İstanbul Silivri 6 No’lu Cezaevi'nde tutulan tüberküloz (verem) hastası Ferhat Diri, cezaevinde yaşamını yitirdi.
İstanbul Silivri 6 No’lu Cezaevi'nde tutulan Ferhat Diri isimli adli tutuklu, 8 aydır yakalandığı tüberküloz (verem) hastalığı nedeniyle tedavi edilmeyi bekliyordu. Diri'nin dün sabaha karşı koğuşunda fenalaştığı, herhangi bir müdahale yapılmadan müşahede odasında yaşamını yitirdiği öğrenildi.
Hasta tutsak şuurunu yitirdi
Ayrıca kan kanseri olan bir başka tutsak Ankara Numune Hastanesi'nde ölümle yüz yüze yaşıyor. DİHA’nın haberine göre Midyat Kapalı Cezaevi'nde yaklaşık 7 yıldır yakalanmış olduğu kan kanseri nedeni ile 6 kez ameliyat geçiren hasta tutsak Şehmus Yetek'in geçtiğimiz günlerde tedavi için Ankara Numune Hastanesi'ne kaldırıldığı öğrenildi. Ağabeyini görmeye giden ancak görüştürülmeyen Sıdık Yetek, aldıkları son bilgilere göre Yetek'in şuurunu kaybettiğini söyledi.
Mardin'in Savur İlçesine bağlı Çınarönü köyünde 1996 yılında bağda çalışırken askerler tarafından tutuklanan 11 çocuk babası Şehmus Yetek’e (67) ömür boyu hapis cezası verildi. Sürekli sürgüne gönderilen Yetek, son olarak getirildiği Mardin'in Midyat Kapalı Cezaevi'nde kan kanseri hastalığına yakalandı. Yaklaşık 7 yıldır yakalandığı hastalık nedeni ile 6 kez ameliyat geçiren Yetek'in tedavi için geçtiğimiz günlerde Ankara Numune Hastanesi'ne gönderildiği öğrenildi.
“Ağabeyimin şuuru da kapanmış”
Ağabeyinin altı kez ağır ameliyat geçirdiğini, yaklaşık 40 gün ölüm döşeğinde kaldıktan sonra Ankara Numune Hastanesi’ne kaldırıldığını ifade eden Sıdık Yetek şunları söyledi: "Ağabeyim yaklaşık yedi yıldır hasta haliyle cezaevinde tutuluyor. Yaklaşık kırk gündür ölüm döşeğine düştükten sonra onu Ankara Numune Hastanesi'ne kaldırmışlar. En son aldığımız bilgilere göre ağabeyimin şuuru da kapanmış, şu an belki de ölmüştür. Ağabeyimin yaşadığına inanmıyorum."
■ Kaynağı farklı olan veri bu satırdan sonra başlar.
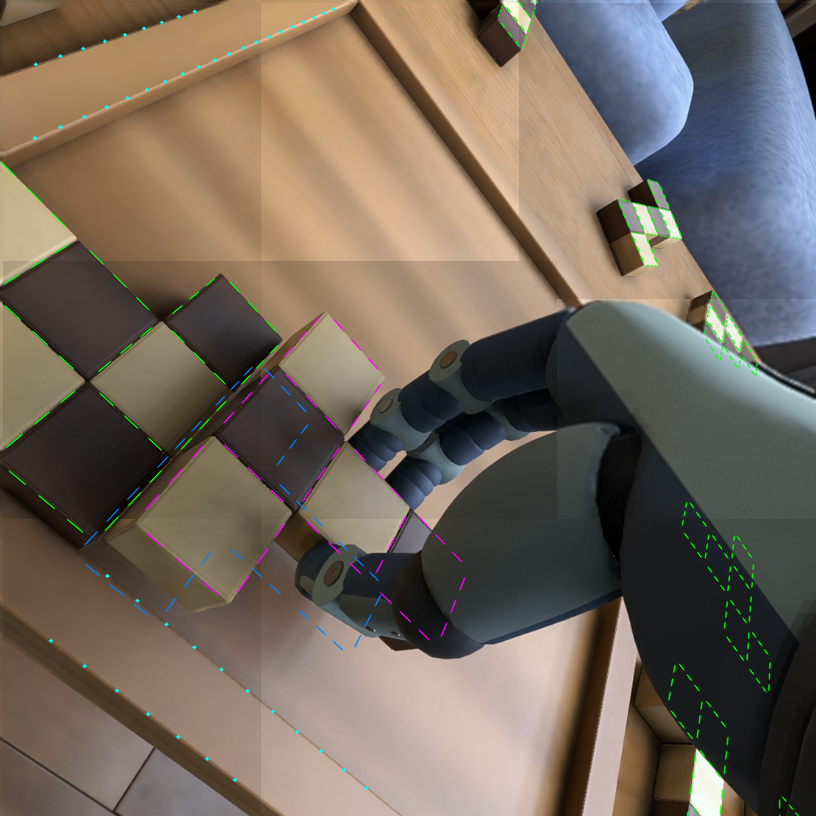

Hastaneye kaldırıldıktan sonra ağabeyini görmek için Ankara'ya gittiğini, yalnız onu ancak hasta sandalyesinin üstünde bir cam kapının arkasından gösterdiklerini ifade eden Yetek, "Ona yaklaşıp helallik bile istememe izin vermediler. Şu an oğlu hastanede ama onu da yanına bırakmıyorlar. Günde iki kez onar dakika yanına bırakıyorlar. En son aldığımız bilgilere göre ağabeyimin artık şuuru da kapanmış, konuşmuyor" dedi.
Ölüm döşeğindeki eşinin serbest bırakılmasını istedi
Çok büyük acılar, sıkıntılar yaşadığını, yıllardır 11 çocuğa baktığını belirten Yetek'in eşi Hanım Yetek ise, eşinin bağda çalışırken tutuklandığını daha sonra ise evlerinin ateşe verildiğini söyledi. Eşine haksız yere 36 yıl ceza verildiğini ve ondan sonra kendilerinin Bismil'e göç etmek zorunda kaldıklarını dile getiren Yetek, eşinin tutuklanmasının ardından ailesinin de darmadağın olduğunu aktardı. Eşinin derhal tahliye edilip tedavisinin dışarıda yapılması gerektiğini vurgulayan Yetek, eşine bir şey olması durumunda sorumlu olan yetkililer hakkında suç duyurusunda bulunacağını söyledi.